MPEG is a video and audio codec. For signal decomposition, all standards use DCT + quantization. It uses motion compensation as well as lossless entropy coding for motion vectors and quantized DCT samples. The encoder can trade-off between quality and bitrate. The default quantization matrix can be multiplied by a quantization parameter in order to obtain different quantization steps. Small steps gives high quality and bitrate, while large quantization steps git low quality and rate. The resulting bitrate cannot be known accurately from the quantization parameter. This is because the bitrate is dependant on spatial and temporal frame activity and on the GOP structure. In practice, constant bitrate and constant quality cannot be obtained at the same time
2.3.1.1: MPEG1
The MPEG-1 consists of five parts; system, video, audio, conformance testing and reference software. The goal was interactive movies on CD (1.4Mbit/s) with VHS quality video and CD-quality audio. MP3 is part of the MPEG-1 audio. It is also used in cable TV and DAB. The standard only specifies the bitstream-syntax and decoder, so as long as an encoder conforms to the bitstream-syntax it can be produced on your own.
2.3.1.2: MPEG2
Evolved from the shortcomings of MPEG1. Consists of nine parts, where part 1-5 is the MPEG-1 counterparts.
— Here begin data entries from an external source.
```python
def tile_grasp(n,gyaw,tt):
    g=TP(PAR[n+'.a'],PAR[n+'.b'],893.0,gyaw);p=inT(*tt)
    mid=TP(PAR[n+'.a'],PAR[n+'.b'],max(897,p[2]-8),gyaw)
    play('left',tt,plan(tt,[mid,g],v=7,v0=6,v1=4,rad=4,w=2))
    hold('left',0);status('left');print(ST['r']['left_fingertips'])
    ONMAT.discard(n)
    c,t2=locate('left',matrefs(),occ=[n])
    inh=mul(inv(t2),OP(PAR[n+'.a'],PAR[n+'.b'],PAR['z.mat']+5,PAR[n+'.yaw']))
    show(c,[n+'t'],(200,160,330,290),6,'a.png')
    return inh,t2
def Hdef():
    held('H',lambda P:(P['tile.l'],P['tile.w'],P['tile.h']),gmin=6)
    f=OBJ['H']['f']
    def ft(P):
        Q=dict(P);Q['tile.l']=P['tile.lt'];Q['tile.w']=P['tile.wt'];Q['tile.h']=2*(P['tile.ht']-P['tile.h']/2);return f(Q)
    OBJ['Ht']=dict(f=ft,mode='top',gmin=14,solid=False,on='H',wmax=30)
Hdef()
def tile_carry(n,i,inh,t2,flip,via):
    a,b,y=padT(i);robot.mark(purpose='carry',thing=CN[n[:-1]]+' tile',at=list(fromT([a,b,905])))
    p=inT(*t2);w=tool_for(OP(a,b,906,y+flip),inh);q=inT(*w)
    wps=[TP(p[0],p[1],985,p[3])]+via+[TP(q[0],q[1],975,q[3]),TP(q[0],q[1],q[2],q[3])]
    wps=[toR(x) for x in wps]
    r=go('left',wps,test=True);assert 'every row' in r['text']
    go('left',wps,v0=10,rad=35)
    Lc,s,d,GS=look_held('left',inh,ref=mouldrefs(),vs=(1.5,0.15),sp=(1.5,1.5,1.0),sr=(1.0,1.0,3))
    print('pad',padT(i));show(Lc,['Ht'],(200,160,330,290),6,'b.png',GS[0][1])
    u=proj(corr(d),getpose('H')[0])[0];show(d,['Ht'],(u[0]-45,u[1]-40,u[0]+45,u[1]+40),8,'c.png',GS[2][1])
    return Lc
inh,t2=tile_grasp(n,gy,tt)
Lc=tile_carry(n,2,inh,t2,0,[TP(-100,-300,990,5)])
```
MPEG2 brings better support for audiovisual data transport and boradcast applications. Different modes for motion compensation is used. It supportes support for interlaced video, and adds vertical scan mode for this. It also adds 4:2:2 subsampling in addition to 4:2:0. It defines profiles and levels for specific types of application. Profiles is the quality of the video, while levels is the resolution of the video. FPS ranges from 30-60 and rates is 4-80Mbps It has better scalability in terms of spatial(resolution), temporal (fps) and quality (SNR), includes advanced audio coding (AAC), Digital media storage commands and control, Real-time interfaces to transport stream decoders. It is used on DVDs, and digital broadcasting.
2.3.1.3: MPEG4
Absorbs parts from MPEG1/2 and has 21 parts. It allows for more content types, like graphics, animation, symbolic music, subtitles and more tools for networking and storage. It feautres the advanced video coding (AVC) It is used for HDTV broadcasting, IP-based TV, gaming, mobile video applications, streaming, video conferencing etc. It is suitable for mobile environments with limited link capacitym thanks to high compression efficiency and scalability. It is supported in several web-applications, but most application only supports the video and audio parts.
2.3.1.4.: MPEG7
This standard is designed for multimedia content description. It is useful in digital library, search and boradcast selection applications. Makes it possible to do text-based search in audiovisual content in a strandardized way. It uses XML to store metadata, and can be attached to timecode in order to tag particular events, or sync lyrics to a song f.ex. Not widely used.
2.3.1.5: MPEG-21
An open framework for delivery and consumption of digital multimedia content, and digital rights management. It defines an XML-based "Rights expression language". It has a concept of user and digital item. It does not need to be a MPEG content. Consists of 19 parts. Not widely used.
2.3.1.6: MPEG-I
A collection of standards to digitally represent immersive media consisting of 26 parts.
2.3.1.7: H.264/AVC
Was intended to get a 50% rate reduction with fixed fidelity compared to any existing video codecs. New features in AVC improved networking support and error robustness, improved transformations and entropy coding and improved prediction techniques. It includes the network abstracion layer (NAL), which is designed to provide network friendlyness. It can contain control data or encoded slices of video. It is encapsulated in an IP/UDP/RTP datagram and sent over the network. NAL gives higher robustness to packet loss by sending redundant frames in a lowe quality, or different macroblock interleaving patterns. Adds two new frame types, SP slice and SI slice. Uses intra prediction that removes the redundancy between neighbouring macroblocks. It includes variable block-size motion compensation that selects the best partition into subblocks for each 16x16 macroblock that minimize the coded residual and motion vectors. Thus the small changes can be predicted best with large blocks and vice versa. It uses seven different block sizes, which can save more than 15% compared to using 16x16 block size. It also uses in-loop deblocking filter which removes blocking artefacts. Uses two different entropy coding methods, CAVLC or CABAC. CABAC outperforms CAVLC by 5-15% in bit rate savings. It introduces different profiles, supporting 8-12 bit/sample and 4:2:0 -4:4:4, and some even support lossless region coding. It is not backwards compatible, and has a high encoder complexity. Transmission rate of AVC is 64kbps-150Mbps.
2.3.1.8: H.265/HEVC
High resolution video (UHD) demanded a new codec. For UHD we need better compression efficiency and lower computational complexity. It is designed for parallel processing arcitectures for low power and complexity processing. It offers High spatial resolution, high framerates, and high dynamic range. It has an expanded colur gamut and expanded number of views.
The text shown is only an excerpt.